Mit „Qwert“ legt Walter Moers einen Roman vor, der sich zugleich wie eine Reminiszenz und ein Aufbruch zu neuen Ufern liest. Sein Gallertprinz Qwert Zuiopü – ein altbekannter Nebencharakter aus den Die 13½ Leben des Käpt’n Blaubär – stürzt durch ein Dimensionsloch und erwacht in Orméa, einer Welt, die an einen überdrehten, klassisch anmutenden Ritterroman erinnert. Dort steckt er im Körper des ein klein wenig chaotischen Heftchenhelden Prinz Kaltbluth, wird mit einem unsichtbaren Degen und einem heldenhaften Ruf ausgestattet – und soll prompt ausgerechnet die Kreatur besiegen, in die er sich verliebt hat. Bei der Holden handelt es sich um niemand Geringeren als die Janusmeduse Jadusa.
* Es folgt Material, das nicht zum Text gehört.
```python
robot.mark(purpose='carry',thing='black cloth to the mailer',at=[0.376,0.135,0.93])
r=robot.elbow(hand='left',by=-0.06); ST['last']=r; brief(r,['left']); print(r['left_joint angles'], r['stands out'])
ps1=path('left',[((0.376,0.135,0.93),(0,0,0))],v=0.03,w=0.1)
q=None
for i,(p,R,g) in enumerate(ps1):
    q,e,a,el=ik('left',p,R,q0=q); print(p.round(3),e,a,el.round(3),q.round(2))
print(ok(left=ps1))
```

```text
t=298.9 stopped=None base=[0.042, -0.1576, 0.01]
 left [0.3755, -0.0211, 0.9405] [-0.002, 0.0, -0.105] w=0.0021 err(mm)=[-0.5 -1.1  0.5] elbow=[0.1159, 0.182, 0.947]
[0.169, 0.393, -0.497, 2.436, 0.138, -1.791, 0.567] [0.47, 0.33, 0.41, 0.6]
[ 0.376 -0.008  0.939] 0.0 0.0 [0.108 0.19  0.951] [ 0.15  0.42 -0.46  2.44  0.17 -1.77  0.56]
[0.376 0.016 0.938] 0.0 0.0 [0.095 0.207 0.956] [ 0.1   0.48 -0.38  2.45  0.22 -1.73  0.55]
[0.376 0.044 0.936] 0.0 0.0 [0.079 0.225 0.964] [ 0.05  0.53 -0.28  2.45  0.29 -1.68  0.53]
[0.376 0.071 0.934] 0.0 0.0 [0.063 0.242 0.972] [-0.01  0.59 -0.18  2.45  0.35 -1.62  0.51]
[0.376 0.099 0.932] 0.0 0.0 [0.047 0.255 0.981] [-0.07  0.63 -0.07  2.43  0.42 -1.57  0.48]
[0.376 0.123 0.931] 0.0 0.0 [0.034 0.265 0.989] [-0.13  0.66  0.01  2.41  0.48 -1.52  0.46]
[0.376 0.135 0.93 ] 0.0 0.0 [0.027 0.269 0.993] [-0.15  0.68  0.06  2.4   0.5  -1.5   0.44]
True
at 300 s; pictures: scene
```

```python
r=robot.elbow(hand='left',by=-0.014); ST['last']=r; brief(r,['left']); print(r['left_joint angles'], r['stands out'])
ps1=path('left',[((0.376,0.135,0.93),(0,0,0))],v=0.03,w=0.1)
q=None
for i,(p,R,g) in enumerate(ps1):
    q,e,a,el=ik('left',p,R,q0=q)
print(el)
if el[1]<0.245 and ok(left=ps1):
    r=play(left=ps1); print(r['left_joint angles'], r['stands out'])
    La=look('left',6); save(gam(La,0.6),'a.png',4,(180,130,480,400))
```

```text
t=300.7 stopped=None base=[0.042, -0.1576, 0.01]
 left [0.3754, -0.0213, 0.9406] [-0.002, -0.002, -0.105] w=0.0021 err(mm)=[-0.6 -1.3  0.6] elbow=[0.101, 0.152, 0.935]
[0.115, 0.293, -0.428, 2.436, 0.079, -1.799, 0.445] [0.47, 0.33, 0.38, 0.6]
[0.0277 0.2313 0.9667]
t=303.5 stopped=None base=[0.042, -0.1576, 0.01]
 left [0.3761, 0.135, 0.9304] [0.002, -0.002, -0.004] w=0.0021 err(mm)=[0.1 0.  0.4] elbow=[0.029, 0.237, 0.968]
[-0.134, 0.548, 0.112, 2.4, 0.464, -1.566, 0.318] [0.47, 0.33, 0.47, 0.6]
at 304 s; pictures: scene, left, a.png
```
Dieser Konflikt zwischen dem, was man in seiner Rolle von ihm erwartet, und seiner überbrodelnden Gefühlswelt treibt die Handlung an und verwandelt den klassischen Questenplot in ein rasantes, ironisches und jederzeit überraschendes Spiel, das mit ernsten Themen wie der Frage nach Identität, Pflicht und Begehren kunstvoll verknüpft ist.